Convertir a los escritores en personas
CARLOS SALEM
El ojo de Daniel Mordzinski es una araña perezosa y risueña pero certera como pocas.
Y en lugar de cazar moscas, libera pájaros enjaulados que llevamos dentro, convencidos de que son invisibles.
Pero no para él.
Cuando entra en un hotel o un restaurante, da igual que sea en Gijón, Madrid, París o Buenos aires, los camareros lo saludan como si desayunara allí cada mañana, aunque lleven meses o años sin verlo. Bromea sin atropellar, se ríe más de sì mismo que de los otros, y lo que menos te imaginas es que sea un fotógrafo de fama mundial y merecida, porque casi no habla de fotos ni objetivos, y ahora que lo pienso, sólo lo he visto con la cámara al hombro cuando está trabajando. El resto del tiempo escucha y celebra los pequeños o grandes logros de sus amigos escritores, él, que nos lees desde lejos hasta lo que creemos haber borrado.
Cuando está con amigos, es decir casi siempre, parece un pibe a punto de hacer una travesura no demasiado grave. Y más si uno de esos amigos es su compinche, ese otro niño, de casi dos metros de estatura, José Manuel Fajardo.
Entonces sabes que algo va a ocurrir.
Digamos que es 2009 y el Salón del Libro Latinoamericano de Gijón.
Cafetería y croisant.
Para entonces, tú, el novato, ya sabes que este tipo medio pelirrojo es una leyenda que sonríe, y que la mayoría de las caras de esos autores que te acomplejaron y alentaron a intentarlo, las conociste a través de su mirada. Pero él, como si nada, y te pregunta con genuino interés por tu primera novela, mientras por ahí desayuna gente como Paco Ignacio Taibo II, Luis Sepulveda, Juan Bas, monstruos sagrados que también desayunan.
A todos los ha fotografiado encontrando el ángulo escondido, la cara menos tópica, mostrando el alma si es que tal cosa existe. Pero exista o no, Daniel la capta y la pinta. Y pronto, mientras termina el segundo café, te pregunta, como si no tuviera importancia: “Carlitos, ¿me dejás que te haga una fotito?”. Ahí, el novato, que lo será en esto de publicar pero no tanto en lo de vivir, se da cuenta de que desde hace un buen rato, mirando sin mirar, Mordzinski está cazando lo que hay detrás de la máscara, debajo del pañuelo.
Y dices que sí, claro.
Es como si Maradona, cuando era Maradona, te invita a jugar en su equipo.
Y subes a la habitación acompañado de otro compinche, Alfonso Mateo Sagasta, y te quitas la camiseta negra y el gesto fiero, y dejas que Sagasta te pinte un ancla en el pecho y Dani se sube a una silla, y en lugar desplegar luces y más luces, usa la que le presta el cielo asturiano, extrañamente despejado porque Mordzinski tiene enchufe con la nubes.
Y él te deja poner cara de motero malo, ir por dónde sueles ir, novato también en esto de que te saquen fotos y se publiquen.
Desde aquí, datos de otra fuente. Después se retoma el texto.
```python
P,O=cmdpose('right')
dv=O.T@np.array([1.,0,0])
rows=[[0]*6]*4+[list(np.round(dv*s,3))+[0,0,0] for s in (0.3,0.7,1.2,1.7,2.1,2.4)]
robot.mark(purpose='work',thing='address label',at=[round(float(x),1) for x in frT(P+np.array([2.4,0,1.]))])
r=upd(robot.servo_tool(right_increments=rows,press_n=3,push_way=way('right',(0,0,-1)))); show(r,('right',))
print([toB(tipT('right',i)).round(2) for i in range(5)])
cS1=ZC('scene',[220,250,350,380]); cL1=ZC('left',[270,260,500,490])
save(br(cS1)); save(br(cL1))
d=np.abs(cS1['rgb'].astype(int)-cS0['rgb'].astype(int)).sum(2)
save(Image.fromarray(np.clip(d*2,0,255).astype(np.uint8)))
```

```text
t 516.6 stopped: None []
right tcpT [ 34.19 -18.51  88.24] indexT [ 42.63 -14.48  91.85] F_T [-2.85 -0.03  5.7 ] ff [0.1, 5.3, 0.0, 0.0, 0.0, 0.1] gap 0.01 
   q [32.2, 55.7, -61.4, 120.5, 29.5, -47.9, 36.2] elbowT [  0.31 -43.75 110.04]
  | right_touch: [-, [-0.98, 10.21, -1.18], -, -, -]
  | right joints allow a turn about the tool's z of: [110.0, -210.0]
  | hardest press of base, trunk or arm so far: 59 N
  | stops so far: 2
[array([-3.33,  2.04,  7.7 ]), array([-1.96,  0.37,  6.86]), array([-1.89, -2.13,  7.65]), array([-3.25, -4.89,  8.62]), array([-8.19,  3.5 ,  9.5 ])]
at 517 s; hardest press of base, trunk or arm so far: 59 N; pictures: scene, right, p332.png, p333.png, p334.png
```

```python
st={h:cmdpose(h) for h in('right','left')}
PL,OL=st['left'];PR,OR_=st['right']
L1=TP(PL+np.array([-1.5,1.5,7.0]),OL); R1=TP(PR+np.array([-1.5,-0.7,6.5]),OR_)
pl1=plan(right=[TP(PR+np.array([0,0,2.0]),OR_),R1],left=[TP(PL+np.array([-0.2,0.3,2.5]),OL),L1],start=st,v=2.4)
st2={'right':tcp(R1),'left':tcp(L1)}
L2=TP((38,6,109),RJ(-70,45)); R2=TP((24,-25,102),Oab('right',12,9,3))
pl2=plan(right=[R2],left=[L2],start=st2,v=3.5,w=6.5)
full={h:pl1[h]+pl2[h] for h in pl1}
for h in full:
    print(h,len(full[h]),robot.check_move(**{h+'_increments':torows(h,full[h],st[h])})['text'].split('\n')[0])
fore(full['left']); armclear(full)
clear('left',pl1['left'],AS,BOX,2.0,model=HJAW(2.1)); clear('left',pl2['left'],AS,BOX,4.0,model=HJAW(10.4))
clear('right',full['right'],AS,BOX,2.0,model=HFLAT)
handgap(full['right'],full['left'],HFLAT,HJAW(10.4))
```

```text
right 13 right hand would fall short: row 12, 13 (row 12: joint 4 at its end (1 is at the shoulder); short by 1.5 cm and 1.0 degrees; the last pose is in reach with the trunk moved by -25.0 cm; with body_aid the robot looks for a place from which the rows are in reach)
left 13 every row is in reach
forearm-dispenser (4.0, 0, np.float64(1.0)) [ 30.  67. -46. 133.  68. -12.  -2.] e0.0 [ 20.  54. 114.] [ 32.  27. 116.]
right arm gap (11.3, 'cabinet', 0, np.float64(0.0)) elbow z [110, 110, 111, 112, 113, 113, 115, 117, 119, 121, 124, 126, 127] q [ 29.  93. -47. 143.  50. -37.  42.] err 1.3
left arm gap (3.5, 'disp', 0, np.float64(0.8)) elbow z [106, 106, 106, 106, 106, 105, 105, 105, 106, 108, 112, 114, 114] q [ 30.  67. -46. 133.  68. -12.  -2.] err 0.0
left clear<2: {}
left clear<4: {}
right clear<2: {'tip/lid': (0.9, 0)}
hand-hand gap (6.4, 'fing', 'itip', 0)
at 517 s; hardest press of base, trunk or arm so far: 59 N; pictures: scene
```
Y cuando estás confiado, sin que lo notes, te pide que mires para abajo, gastada la rabia artificial con que te defiendes de ese mundo en el que siempre quisiste estar y de cerca, acojona.
Y bajas la mirada.
Y él dispara.
Y novato como autor pero viejo como persona, ya sabes que el jodido cazador de pájaros para soltarlos, ha captado lo que siempre ocultas y lo ha fijado para siempre en su ojo de araña generosa y risueña.
Un par de días después, cuando la foto sale en el periódico con un comentario lírico de Fajardo, tus colegas recientes y respetados te felicitan porque ya “existes”, ya formas parte de la galería de Daniel Mordzinski, ese amistoso zoo de jaulas abiertas y animales raros que escriben la vida como otra forma de vivirla.
Ese zoo acaba de ser saqueado por la estupidez, el arma de destrucción masiva del siglo que nos pisa los talones.
Borges está más ciego que nunca.
Cortázar se siente más pequeño.
Miles y miles de pájaros que han vuelto tras las rejas porque alguien no preguntó o no se paró un momento a abrir el archivador, sacar un negativo y ver la vida como la ve Dani, como algo más que una etiqueta o unos miles o millones de ejemplares vendidos en tantos o cuantos idiomas.
No dudo que después de la trompada de la necedad, Mordzinski se levantará de la lona y volverá a la carga, porque desde que era apenas un pibe supo que su destino era mirar y ver, para convertir a los escritores en personas.